Tarin’s SolarCheck system uses a different, thermal lock-in approach to find very small defects on solar panels at high speeds. The solar panels are either optically or electrically excited, causing the active areas to generate a faint optical signal as well as a thermal signal. “In addition to performing an emission analysis, where we excite the cell and measure the inherent near infrared emission between 0.9 and 1.7 microns, we can also perform a shunt detection using a thermal camera with a detector that is sensitive either in the midwave IR (MWIR) region from 3µm to 5µm or in the longwave IR (LWIR) region from 8µm to 14µm. Rather than using a silicon camera without a NIR filter, we use an InGaAs detector with higher sensitivity in the NIR. Our system can perform lock-in measurements independent of the camera connected to it. Using a Lock-in technique enables our system to extract signals below the noise floor of the camera. The concept is based on the random distribution of noise combined with a known excitation signal with respect to its frequency and phase relation. A very steep band pass filter matched to the frequency of the excitation signal assures that the system only amplifies signals matching that frequency, therefore cancelling out noise. A fast-Fourier Transform then extracts phase and amplitude information from the signal. The larger the phase shift, the more contrast we assign to the pixel. Mapping the pixel-by-pixel generated phase information to the amplitude image allows the spatial location of defects, such as shunts.”
Solar cell inspection specialists, Dark Field Technologies, are in the process of patenting another approach that reportedly yields pixel imaging up to 20x of the sensors optical resolution. Dark Field Technologies focuses on thin-film solar cell inspection. The new system, called Solid State Scanning, uses a combination of white light and coherent light in a dark field imaging system, which means the optical illumination is off axis and does not normally reflect directly back to the camera.

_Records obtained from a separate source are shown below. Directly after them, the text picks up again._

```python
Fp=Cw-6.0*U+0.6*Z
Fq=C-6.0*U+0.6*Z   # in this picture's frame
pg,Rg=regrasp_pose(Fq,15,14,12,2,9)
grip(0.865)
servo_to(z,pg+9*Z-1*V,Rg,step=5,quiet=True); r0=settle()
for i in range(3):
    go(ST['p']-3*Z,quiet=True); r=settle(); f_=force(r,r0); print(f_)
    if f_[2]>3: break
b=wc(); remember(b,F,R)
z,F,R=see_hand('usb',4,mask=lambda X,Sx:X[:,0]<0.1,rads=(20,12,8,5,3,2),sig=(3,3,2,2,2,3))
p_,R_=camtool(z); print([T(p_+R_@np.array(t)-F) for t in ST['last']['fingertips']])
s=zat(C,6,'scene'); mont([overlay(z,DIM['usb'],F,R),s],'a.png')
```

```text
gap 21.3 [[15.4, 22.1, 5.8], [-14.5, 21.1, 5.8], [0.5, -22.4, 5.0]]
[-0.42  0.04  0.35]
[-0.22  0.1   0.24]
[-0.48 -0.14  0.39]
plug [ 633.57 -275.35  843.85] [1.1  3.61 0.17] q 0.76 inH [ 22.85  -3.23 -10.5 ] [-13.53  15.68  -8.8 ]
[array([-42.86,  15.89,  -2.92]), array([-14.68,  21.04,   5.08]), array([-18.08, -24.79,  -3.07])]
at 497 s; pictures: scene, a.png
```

“Fundamentally, it’s creating well-defined illumination and measuring how much scatter we get around the core,” explains Timothy Potts, President of Dark Field Technologies. “Defects, such as scratches, scatter light. The new system, which uses a DALSA Piranha2, 8k pixel line scan cameras has a unique dark field optical configuration that is self-aligning, and can detect defects down to a few microns regardless of panel warpage or vibration at speeds of 30 meters per minute. No one believes it, until they see it. And then they all buy it.”
As Dark Field, SolarCheck and other systems clearly illustrate, a great strength of machine vision is its flexibility to adapt to changing manufacturing processes and demands while using any and all optical methods available. While machine vision will never take the place of an offline Mitutoyo CMM system for accuracy and spatial resolution; working together, machine vision and quality control departments allow manufacturers to continually push the envelop of their product designs while keeping a close eye on yields and the bottom line.